Les organisateurs sont optimistes :

Reprise des festivals : une lueur d'espoir pour le monde de l'événementiel


Publié / Actualisé
C'est officiel, les festivals pourront reprendre dans quelques mois, mais sous plusieurs conditions. Les événements ne pourront accueillir que jusqu'à 5.000 personnes, et surtout, le public devra être assis. Une annonce de la ministre de la Culture, Roselyne Bachelet, qui reçoit un accueil enthousiaste à La Réunion, malgré les contraintes (Photo d'illustration rb/www.ipreunion.com)
C'est officiel, les festivals pourront reprendre dans quelques mois, mais sous plusieurs conditions. Les événements ne pourront accueillir que jusqu'à 5.000 personnes, et surtout, le public devra être assis. Une annonce de la ministre de la Culture, Roselyne Bachelet, qui reçoit un accueil enthousiaste à La Réunion, malgré les contraintes (Photo d'illustration rb/www.ipreunion.com)

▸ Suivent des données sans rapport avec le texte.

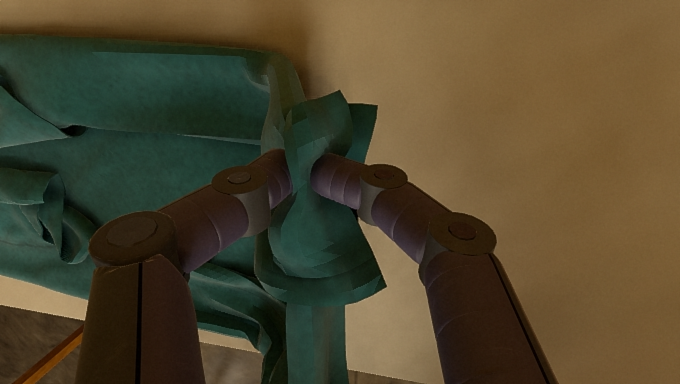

"C'est une bonne nouvelle, car on a enfin une prise de position ferme, même si elle n'est pas parfaite" déclare Thomas Bordese, organisateur du festival Electropicales. "Pour nous, ça reste quand même une mauvaise nouvelle, les mesures décidées ne correspondant pas vraiment à notre de type de festival, où tout le monde danse, s'enlace et s'embrasse" regrette-t-il cependant.

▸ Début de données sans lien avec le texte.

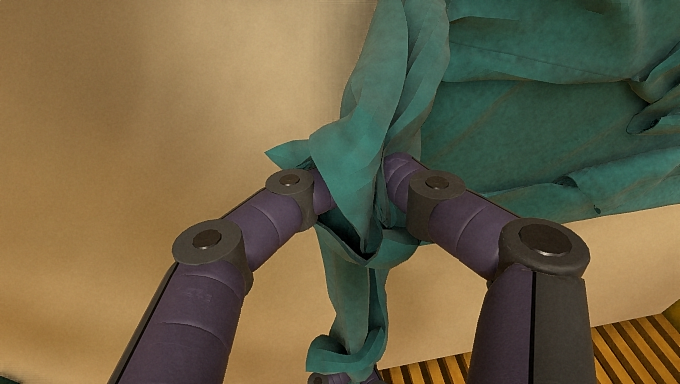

Autre contrainte qui fait grincer des dents : l'impossibilité de proposer une buvette sur place, chose qui va à l'encontre de l'esprit de la – très – grande majorité des festivals. "Difficile d'imaginer un festival sans bar ou restauration, mais il faut garder en tête que la situation à La Réunion n'est pas la même qu'en Métropole : ici, les bars et restaurants sont ouverts. C'est difficile d'imaginer que les règles devront être différentes en festival" estime Jérôme Galabert, directeur du Sakifo et des Francofolies.

"Il faut savoir que dans nos propositions de protocoles, approuvées par l'ARS à l'époque avant l'annulation des festivals, nous avions intégré un espace de restauration, adapté au protocole sanitaire : service assis, gestes barrières, etc" détaille-t-il par ailleurs.

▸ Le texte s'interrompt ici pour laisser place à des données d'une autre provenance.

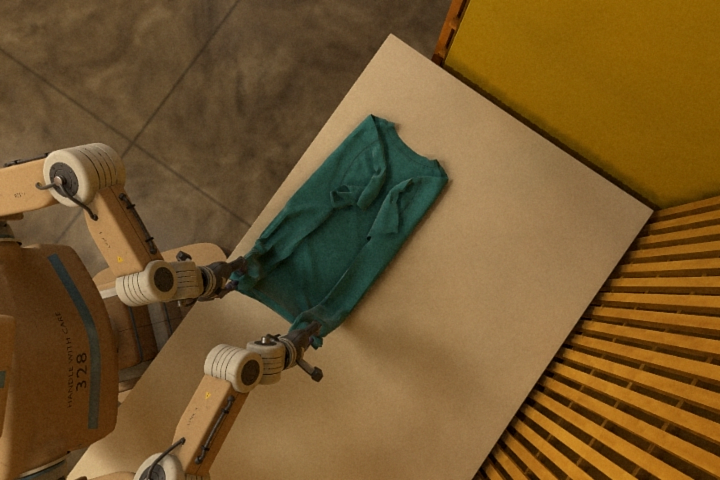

La question de la jauge de 5.000 personnes intervient par contre comme une bonne nouvelle pour Jérôme Galabert : au Sakifo comme aux Francofolies, l'organisateur était parti sur une jauge de 2.000 personnes assises. "On part donc sur une potentielle hausse du nombre de spectateurs" se réjouit-il.

Sakifo : "on y croit parce que notre métier est en jeu"

- L'espoir d'une amélioration de la situation sanitaire -

Pour Thomas Bordese, pas question de paniquer en tout cas. "Les Electropicales sont prévues pour octobre, d'ici là, la situation a encore le temps d'évoluer de façon positive. Pour l'instant, nous restons sur une organisation du festival classique, c'est-à-dire avec le public debout, même si on n'exclut pas de réduire la jauge à 2 ou 3.000 personnes" explique-t-il.

Une façon de contourner l'obligation d'être assis, si cela est possible d'ici-là. "A mes yeux, la réponse apportée par la ministre aujourd'hui est la seule qui est possible dans le contexte actuel" estime par ailleurs Jérôme Galabert. "Mais dans quelques mois, la situation sanitaire pourrait avoir évoluer, et il faut aussi garder en tête que beaucoup de gens seront vaccinés. Des éléments qui peuvent jouer en notre faveur" espère-t-il.

Pour l'heure, le Sakifo est prévu en juin, et les Francofolies et les Electropicales en octobre prochain. Un délai qui laisse espérer des jours meilleurs pour le monde de la musique et l'événementiel. "En attendant, on prépare actuellement un événement "covid-compatible" pour permettre à nos prestataires de survivre. Car sans prestataire, il n'y plus de concerts" conclut Thomas Bordese, qui confie par ailleurs que plus d'informations devraient arriver rapidement concernant ce fameux événement.